The book, however, is more than simple narrative; it pursues the controversial argument that these women were "contented among strangers." This contentedness was a mental state not rooted in equality. Indeed, the author is insistent that overarching the culturally diverse "Germans" was a conservative, self-denying patriarchal household that provided women with little opportunity in the public sphere and, as dozens of proverbial sayings indicate, dubious cultural status. However discriminatory this might be, the author argues, women found the arrangement to their advantage. They were like the author's own grandparents who are introduced early in the book as exhibiting both "the separation of [gendered] spheres" and an "essentially harmonious life together." Women worked in "private worlds" where they performed important direct and indirect economic roles and made crucial "contributions" to frontier life. Then, too, because the domestic sphere was "shielded" from assimilative pressures and became the "core" of German self-identification, these women assumed central roles as the custodians of German ethnicity; they preserved the language, maintained German food ways, and told the stories of Pelznickel and, no doubt, the gentle terror of the Polterabend. In the end, the conservative nature of both household and community prevented "cultural alienation," the bane of frontier experience.

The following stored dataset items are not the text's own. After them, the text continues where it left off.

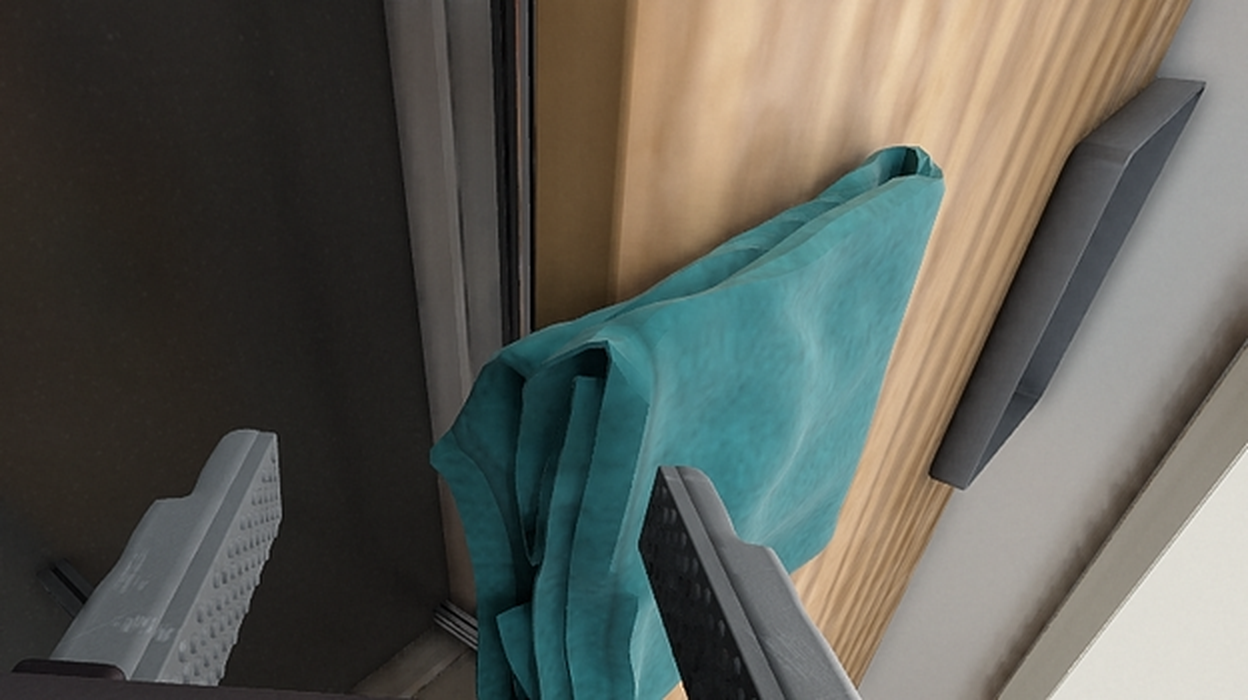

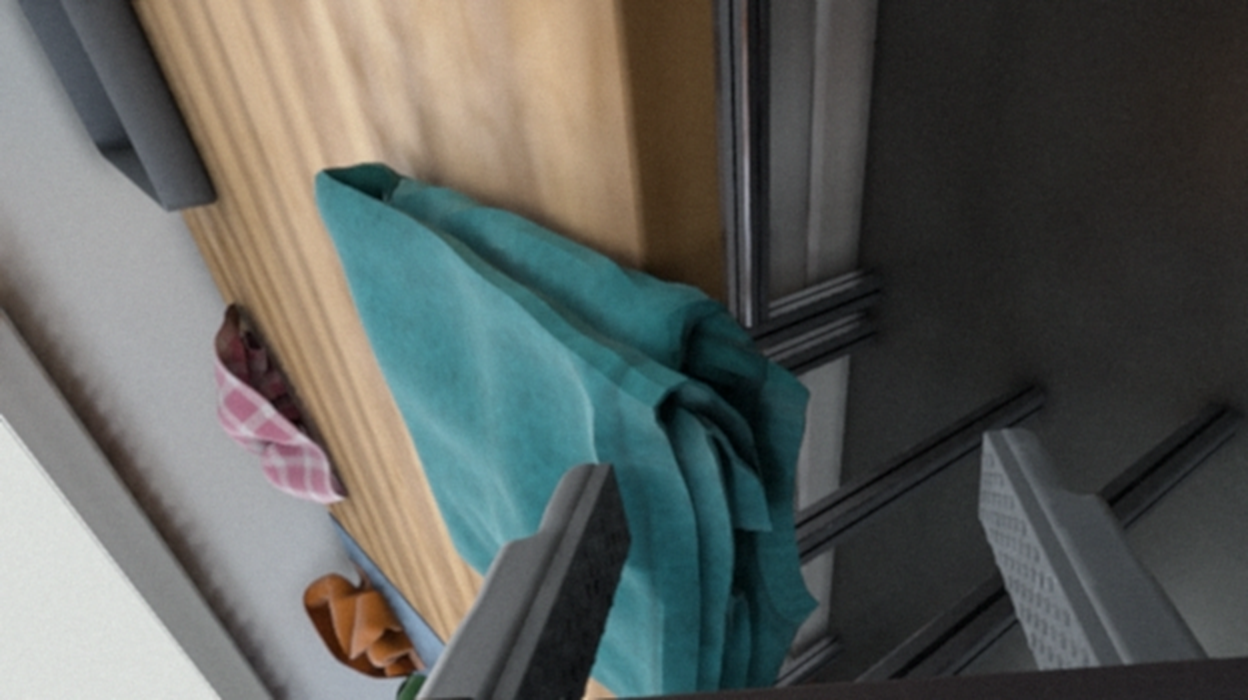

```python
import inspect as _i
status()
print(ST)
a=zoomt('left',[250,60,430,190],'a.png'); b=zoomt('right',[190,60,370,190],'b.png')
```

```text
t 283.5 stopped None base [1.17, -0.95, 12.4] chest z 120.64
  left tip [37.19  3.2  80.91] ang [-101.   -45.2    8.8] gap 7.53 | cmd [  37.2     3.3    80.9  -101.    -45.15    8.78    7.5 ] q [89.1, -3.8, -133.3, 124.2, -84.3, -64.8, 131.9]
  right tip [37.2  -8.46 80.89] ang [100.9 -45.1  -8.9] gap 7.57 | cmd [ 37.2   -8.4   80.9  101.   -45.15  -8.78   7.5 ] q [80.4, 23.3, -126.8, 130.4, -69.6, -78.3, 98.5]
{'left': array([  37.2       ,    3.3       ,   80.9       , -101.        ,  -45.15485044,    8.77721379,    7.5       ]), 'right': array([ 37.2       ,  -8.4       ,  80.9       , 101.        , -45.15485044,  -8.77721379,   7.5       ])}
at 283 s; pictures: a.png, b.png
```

This approach is sure to raise debate. Most problematic will be the appearance of the author's having privileged ethnic persistence over gender equality. Some readers will wonder whether Pickle's clear intention of demonstrating a German presence in the Midwest and drawing "common patterns" of German experience has overshadowed the book's approach to gender. Some will be disappointed that quantitative data are used to mark ethnic and linguistic patterns rather than document fertility, marriage, and life-cycle events that could have served to bolster the author's thesis. Then, too, the very theme of "contentedness" will be controversial: where most recent scholars have dwelt on themes of gender construction and symbols of resistance, Pickle has set out on the difficult path of documenting "how a woman felt about her life in America": women in this text are happy, resilient, contented, uncomplaining, and cheerful, or striving to be. The idea that "contentedness" was worth the "cultural conservatism in gender relations" may not sit well with feminist historians.

This should not detract from the book's importance. The complex and diverse life worlds of German-speaking women as presented here will add to the growing knowledge of immigrant women's experience. The documentation of the domestic side of frontier life will be a welcome addition to the growing works within the category of the "New Western History."